Völker realizes large-scale sculptures and site-specific kinetic installations to investigate mechanical rhythm – such as wavelike animation – in prepared systems and to create a conflict between natural and unnatural phenomena. Incorporating sound and simple components such as plastic bags, computer cooling fans, and lights, his minimalistic artworks carry poetic and emotional depth, constantly changing the setting of the exhibition space.

Since 2010 the artist has been working on a series of “choreographed breathing” installations – mostly consisting of a matrix of cushions of different sizes and materials which inflate and deflate in controlled rhythms – as a development of his highly acknowledged and widely exhibited piece One Hundred and Eight.

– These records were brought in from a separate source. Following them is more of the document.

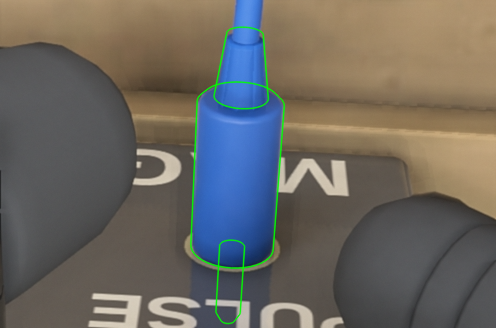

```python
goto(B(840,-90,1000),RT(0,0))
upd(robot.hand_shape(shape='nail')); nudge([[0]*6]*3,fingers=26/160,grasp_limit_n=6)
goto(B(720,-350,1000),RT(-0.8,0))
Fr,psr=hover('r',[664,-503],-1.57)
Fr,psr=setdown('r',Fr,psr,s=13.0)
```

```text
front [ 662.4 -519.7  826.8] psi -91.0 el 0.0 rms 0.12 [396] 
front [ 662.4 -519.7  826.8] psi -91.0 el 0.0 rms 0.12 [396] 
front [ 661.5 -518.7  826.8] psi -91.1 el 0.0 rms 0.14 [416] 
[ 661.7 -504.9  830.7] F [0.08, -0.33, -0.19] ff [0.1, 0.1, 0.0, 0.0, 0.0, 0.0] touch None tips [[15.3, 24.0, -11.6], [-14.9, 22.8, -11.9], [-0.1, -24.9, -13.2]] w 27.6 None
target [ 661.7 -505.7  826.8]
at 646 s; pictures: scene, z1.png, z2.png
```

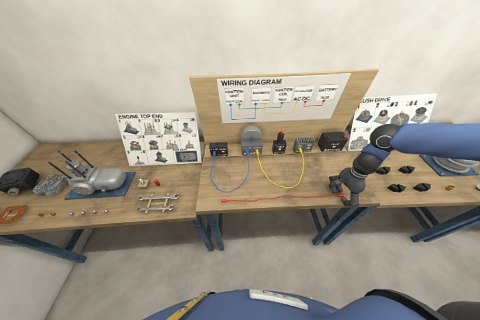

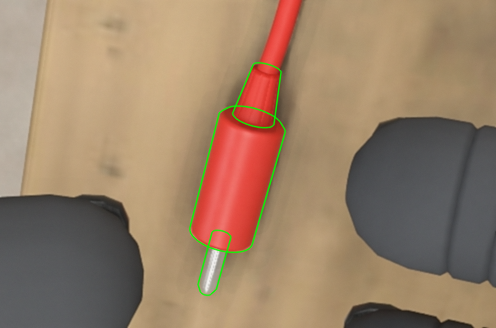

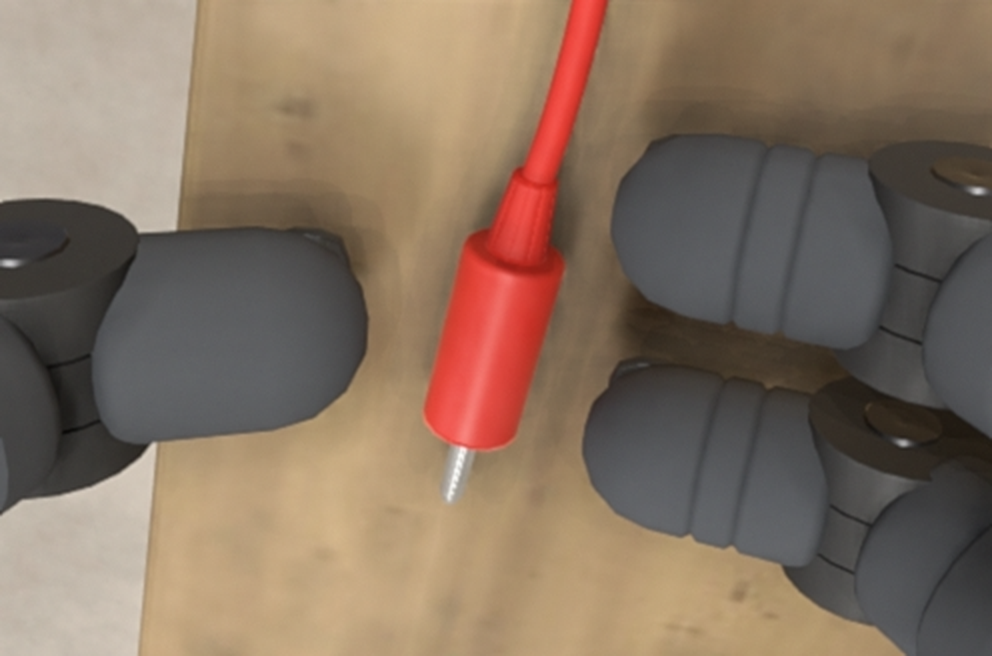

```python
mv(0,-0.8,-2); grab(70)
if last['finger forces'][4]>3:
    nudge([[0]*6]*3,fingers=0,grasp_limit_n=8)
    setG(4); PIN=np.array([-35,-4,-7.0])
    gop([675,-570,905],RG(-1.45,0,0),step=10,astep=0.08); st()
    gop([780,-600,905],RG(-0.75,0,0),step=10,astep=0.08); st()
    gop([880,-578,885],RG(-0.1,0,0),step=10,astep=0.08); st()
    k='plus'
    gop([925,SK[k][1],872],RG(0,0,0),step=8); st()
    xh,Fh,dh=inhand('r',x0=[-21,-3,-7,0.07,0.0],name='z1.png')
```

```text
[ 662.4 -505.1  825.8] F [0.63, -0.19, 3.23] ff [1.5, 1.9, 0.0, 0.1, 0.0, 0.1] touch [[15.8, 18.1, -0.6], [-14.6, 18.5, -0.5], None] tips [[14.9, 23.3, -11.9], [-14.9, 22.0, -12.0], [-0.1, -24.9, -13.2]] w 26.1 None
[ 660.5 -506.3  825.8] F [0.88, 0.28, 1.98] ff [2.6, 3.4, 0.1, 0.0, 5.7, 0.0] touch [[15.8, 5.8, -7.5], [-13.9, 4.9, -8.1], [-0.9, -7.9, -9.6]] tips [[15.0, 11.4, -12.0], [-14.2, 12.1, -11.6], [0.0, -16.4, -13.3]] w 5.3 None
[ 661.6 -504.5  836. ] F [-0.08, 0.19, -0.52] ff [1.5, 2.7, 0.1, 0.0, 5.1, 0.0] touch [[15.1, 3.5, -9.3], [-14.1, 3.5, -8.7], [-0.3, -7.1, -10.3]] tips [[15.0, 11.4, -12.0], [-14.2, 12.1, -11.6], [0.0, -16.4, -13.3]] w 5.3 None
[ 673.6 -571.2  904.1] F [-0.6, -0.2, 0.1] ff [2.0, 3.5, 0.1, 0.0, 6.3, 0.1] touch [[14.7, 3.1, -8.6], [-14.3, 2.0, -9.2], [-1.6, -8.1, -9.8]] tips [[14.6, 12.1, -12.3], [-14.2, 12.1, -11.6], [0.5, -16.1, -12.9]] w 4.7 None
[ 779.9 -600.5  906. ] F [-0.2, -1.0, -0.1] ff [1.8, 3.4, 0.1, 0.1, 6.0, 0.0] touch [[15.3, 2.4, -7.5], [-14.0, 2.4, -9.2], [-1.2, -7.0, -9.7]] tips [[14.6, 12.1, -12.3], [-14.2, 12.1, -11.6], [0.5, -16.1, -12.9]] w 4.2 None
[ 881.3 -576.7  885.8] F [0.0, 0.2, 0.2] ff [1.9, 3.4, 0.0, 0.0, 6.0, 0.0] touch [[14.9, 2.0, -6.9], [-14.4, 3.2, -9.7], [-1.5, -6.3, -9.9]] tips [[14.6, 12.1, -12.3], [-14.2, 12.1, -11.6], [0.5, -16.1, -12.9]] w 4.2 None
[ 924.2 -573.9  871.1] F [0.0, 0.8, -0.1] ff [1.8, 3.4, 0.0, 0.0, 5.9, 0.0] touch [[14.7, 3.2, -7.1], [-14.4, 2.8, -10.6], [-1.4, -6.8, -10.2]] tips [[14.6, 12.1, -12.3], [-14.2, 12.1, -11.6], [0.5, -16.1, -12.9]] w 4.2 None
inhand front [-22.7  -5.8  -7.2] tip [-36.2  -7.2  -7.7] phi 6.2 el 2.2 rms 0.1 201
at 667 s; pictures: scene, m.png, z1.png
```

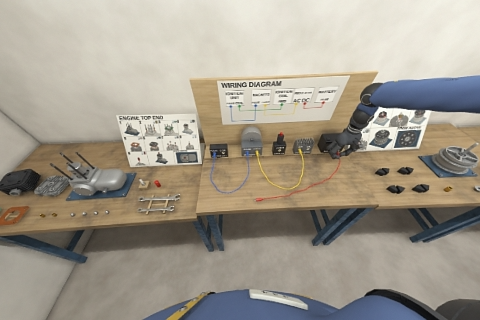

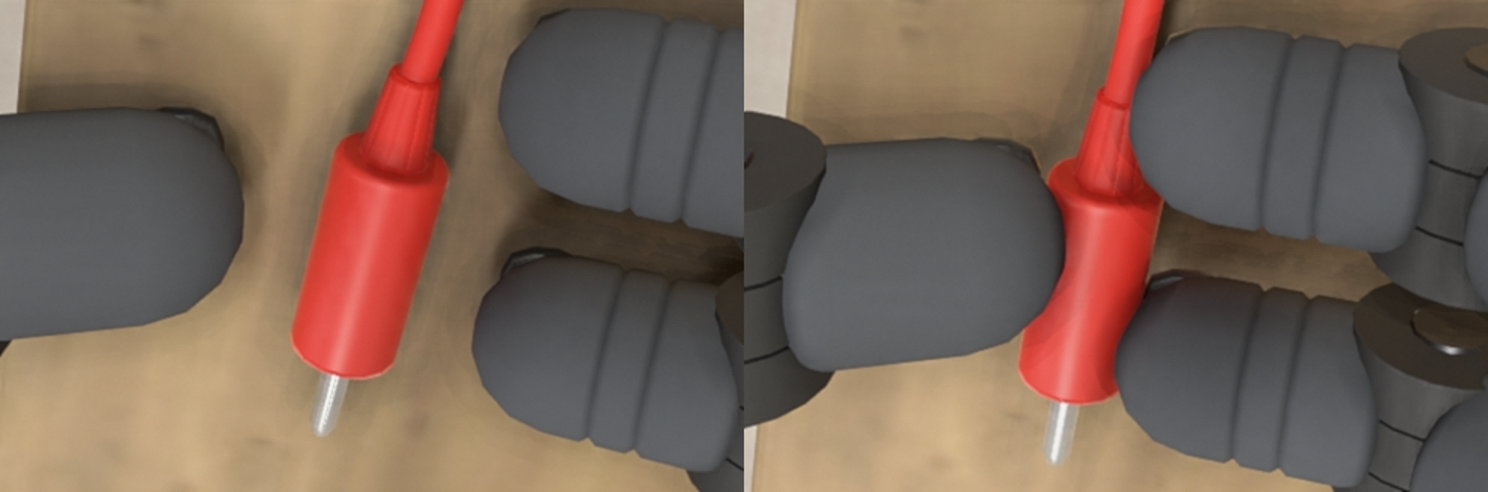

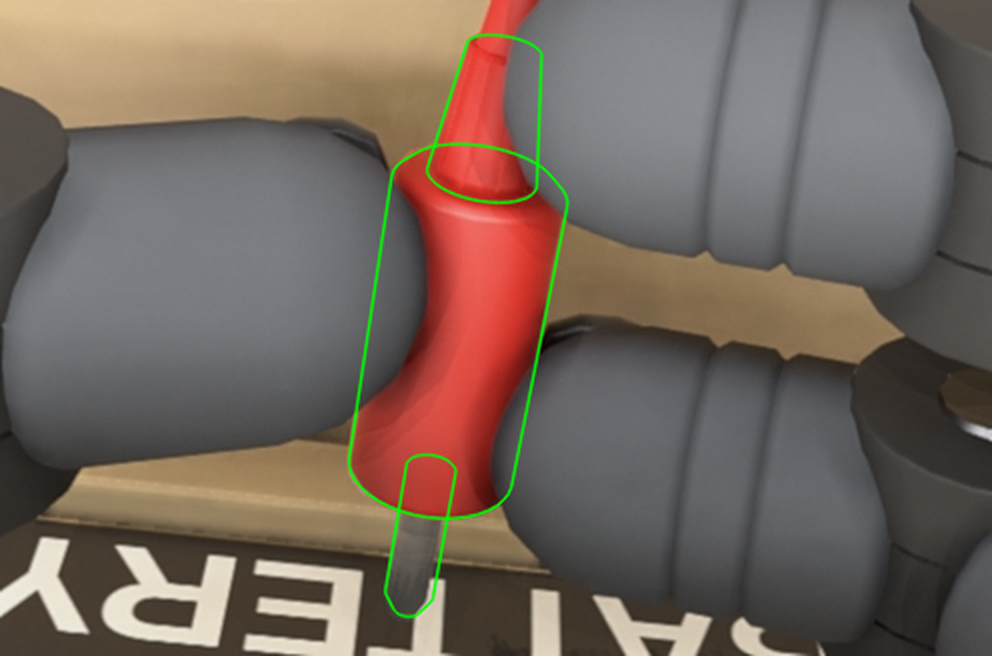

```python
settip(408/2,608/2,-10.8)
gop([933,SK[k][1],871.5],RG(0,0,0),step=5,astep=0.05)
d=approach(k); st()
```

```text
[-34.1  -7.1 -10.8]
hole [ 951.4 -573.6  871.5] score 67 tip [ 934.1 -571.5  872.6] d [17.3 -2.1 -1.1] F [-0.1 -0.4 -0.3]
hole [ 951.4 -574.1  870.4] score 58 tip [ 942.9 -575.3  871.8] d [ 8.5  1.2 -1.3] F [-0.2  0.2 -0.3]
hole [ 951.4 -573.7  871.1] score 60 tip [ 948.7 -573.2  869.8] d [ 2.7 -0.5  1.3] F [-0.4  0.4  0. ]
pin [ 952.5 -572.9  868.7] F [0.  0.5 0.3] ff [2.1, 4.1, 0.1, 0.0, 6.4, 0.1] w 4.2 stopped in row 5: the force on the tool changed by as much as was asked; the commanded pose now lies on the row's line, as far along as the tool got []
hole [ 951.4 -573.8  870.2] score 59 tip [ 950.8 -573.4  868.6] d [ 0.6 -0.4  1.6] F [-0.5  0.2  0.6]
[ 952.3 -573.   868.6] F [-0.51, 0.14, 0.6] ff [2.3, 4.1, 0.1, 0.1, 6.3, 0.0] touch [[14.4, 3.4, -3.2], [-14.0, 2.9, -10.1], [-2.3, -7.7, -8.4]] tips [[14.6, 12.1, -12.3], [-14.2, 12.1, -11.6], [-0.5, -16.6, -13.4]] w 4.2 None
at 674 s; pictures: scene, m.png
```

The largest of these, made from 252 silver cushions for the exhibition Captured (2012) in collaboration with Sven Völker, was followed by further site specific commissions for the Birmingham Museum and Art Gallery, Kuandu Museum of Fine Arts in Taipei, Gewerbemuseum Wintertur, MUDAC Lausanne, Kunstmuseum Celle, and the OÖ Kulturquartier, Linz. Recent works include Nineteen (2015), the artist’s largest installation to date, consisting of 19 enormous golden cushions of mylar foil hanging from the ceiling, in the temporary art pavilion M0Bi in Groningen (The Netherlands); and Fountains (2012), his first public interactive artwork which has remained as part of the permanent collection of Xixi Wetland Park in Hangzhou, China.